Tal vez el libro más estimulante que leí este año sea Críticos, monstruos, fanáticos y otros ensayos literarios de Cynthia Ozick. Ozick tiene 92 años y está cada vez más lúcida, más sutil y más brillante. El libro está atravesado por una obsesión fecunda: la convicción, casi contra toda evidencia, de que el tiempo y la ignorancia no sepultaron del todo lo que la cultura tuvo alguna vez de viviente. La guerra de Ozick contra el olvido va ganando batallas a medida que pasan las páginas de sus ensayos: el lector no puede menos que internarse ardientemente en los territorios que señala Ozick, lanzarse a leer y a conocer. Para alguien que no frecuentó a Saul Bellow, como es mi caso, el capítulo a él dedicado me obligó a reprogramar las lecturas de mi próximo fin de semana. Trascender lo kafkiano me hizo sentir la tentación de negociar con el FMI para comprar la biografía en tres tomos de Reinier Stach, que Ozick bendice por ser una aproximación que no desmiente una de sus frases definitivas: “Quienquiera que pronuncie ‘kafkiano’ no ha ni entendido ni intuido ni sentido la impresión de las invenciones de Kafka.”

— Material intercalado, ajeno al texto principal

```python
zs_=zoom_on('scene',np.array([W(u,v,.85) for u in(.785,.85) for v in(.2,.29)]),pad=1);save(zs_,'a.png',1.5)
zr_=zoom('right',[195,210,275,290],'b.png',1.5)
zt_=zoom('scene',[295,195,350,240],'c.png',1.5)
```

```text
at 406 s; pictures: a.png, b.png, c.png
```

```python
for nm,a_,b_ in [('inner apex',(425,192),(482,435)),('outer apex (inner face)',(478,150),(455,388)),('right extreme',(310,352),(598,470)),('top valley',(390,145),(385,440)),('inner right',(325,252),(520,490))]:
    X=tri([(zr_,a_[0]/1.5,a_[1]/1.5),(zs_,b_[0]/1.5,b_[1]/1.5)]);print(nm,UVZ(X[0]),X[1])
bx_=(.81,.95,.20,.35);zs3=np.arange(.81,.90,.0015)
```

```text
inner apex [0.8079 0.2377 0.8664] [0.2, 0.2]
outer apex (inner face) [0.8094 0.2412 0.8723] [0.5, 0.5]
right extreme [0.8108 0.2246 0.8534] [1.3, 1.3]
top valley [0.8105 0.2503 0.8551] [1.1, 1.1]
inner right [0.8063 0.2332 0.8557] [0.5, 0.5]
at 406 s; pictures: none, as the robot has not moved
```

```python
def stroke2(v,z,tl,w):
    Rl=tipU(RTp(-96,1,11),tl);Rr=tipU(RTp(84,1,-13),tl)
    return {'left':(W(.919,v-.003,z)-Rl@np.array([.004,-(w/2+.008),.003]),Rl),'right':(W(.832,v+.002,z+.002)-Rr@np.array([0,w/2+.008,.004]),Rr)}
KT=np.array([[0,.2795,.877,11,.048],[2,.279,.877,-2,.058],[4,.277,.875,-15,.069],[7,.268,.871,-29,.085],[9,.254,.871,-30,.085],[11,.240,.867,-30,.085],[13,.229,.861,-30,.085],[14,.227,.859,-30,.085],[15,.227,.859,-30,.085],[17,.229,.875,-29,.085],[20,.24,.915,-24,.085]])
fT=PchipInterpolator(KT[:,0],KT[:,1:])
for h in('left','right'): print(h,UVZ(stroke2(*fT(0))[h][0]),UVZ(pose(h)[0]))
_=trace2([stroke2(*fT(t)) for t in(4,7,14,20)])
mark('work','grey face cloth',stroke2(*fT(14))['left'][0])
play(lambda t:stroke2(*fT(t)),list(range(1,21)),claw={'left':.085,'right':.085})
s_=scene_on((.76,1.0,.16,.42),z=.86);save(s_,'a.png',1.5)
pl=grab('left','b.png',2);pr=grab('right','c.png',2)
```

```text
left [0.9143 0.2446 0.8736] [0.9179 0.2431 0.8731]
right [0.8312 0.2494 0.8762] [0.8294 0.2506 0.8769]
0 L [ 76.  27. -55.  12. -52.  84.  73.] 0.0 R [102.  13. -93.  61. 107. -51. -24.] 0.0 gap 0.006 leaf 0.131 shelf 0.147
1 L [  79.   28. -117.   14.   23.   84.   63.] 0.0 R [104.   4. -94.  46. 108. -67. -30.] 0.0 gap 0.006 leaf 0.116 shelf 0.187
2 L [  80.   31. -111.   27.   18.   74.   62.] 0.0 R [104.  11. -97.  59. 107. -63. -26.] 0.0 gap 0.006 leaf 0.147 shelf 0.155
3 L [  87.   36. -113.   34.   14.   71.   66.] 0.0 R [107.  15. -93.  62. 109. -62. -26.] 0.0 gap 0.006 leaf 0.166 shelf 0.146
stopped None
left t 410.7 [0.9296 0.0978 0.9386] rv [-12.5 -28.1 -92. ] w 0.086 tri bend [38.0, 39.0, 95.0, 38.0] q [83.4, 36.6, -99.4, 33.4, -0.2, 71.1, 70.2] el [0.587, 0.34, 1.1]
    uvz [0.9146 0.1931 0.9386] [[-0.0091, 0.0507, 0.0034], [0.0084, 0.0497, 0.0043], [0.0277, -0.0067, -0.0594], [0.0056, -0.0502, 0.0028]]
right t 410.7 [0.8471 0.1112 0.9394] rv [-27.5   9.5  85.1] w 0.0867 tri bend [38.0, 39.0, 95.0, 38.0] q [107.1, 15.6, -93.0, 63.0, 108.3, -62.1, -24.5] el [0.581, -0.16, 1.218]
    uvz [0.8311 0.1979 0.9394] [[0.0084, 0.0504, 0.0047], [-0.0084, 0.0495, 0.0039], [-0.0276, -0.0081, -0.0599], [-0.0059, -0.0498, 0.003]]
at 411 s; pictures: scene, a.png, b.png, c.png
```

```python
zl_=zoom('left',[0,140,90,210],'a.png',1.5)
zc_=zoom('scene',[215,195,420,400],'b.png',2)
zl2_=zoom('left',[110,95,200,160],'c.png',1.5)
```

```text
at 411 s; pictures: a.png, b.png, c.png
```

El capítulo dedicado a los hebraístas estadounidenses, una generación de poetas y eruditos de una calidad altísima que pasó casi completamente inadvertida, tanto en su país como en Israel, es otro ejemplo de la dirección hacia la que se mueve Ozick: ella misma se culpa de haberse mostrado desatenta de joven y permitir que la barbarie letrada sepultara no solo a un grupo de escritores valiosos, sino la propia historia de la cultura judía. Esos contemporáneos de Kafka son, como Kafka mismo, un punto de entrada a un mundo de enorme riqueza que el horror del Holocausto y la hegemonía protestante en las letras americanas volvieron homogéneo.
El diagnóstico que hace Ozick del mundo literario contemporáneo incluye a estudiantes de escritura creativa para quienes la lectura es una carga y “parecen convencidos de que sus propias vidas son incentivo suficiente”, editores que “prefieren la melaza, tratar una ficción ordinaria y edificante como una novela genuina”, poetas que componen “epifanías para mequetrefes”, académicos que con “sus ideologías limitantes, densamente politizadas y prodigadas en una suerte de jerigonza multisilábica, han remojado en dogma la literatura durante décadas”. Pero, dice Ozick: “El verdadero problema no reside en lo que está sucediendo sino en lo que no está sucediendo. Y lo que no está sucediendo es la crítica literaria”. Entre los tesoros que el libro invita a compartir está el trabajo de los mejores críticos norteamericanos, los que alguna vez le dieron a la literatura un horizonte. Entre ellos, Ozick destaca la figura de Lionel Trilling, influyente profesor de Columbia, que siempre quiso escribir novelas pero solo pudo completar una: A la mitad del camino (1947), uno de cuyos personajes está basado en Whittaker Chambers, odiado desertor del aparato clandestino del Partido Comunista que después se haría famoso por el caso Hiss. Es una curiosidad apasionante, sobre todo por la precisa descripción de la mentalidad de los intelectuales norteamericanos decididos a ignorar los crímenes de Stalin. La defensa de los tiranos bajo la falsa excusa de que están del lado de los oprimidos sigue siendo uno de los misterios de la mente humana.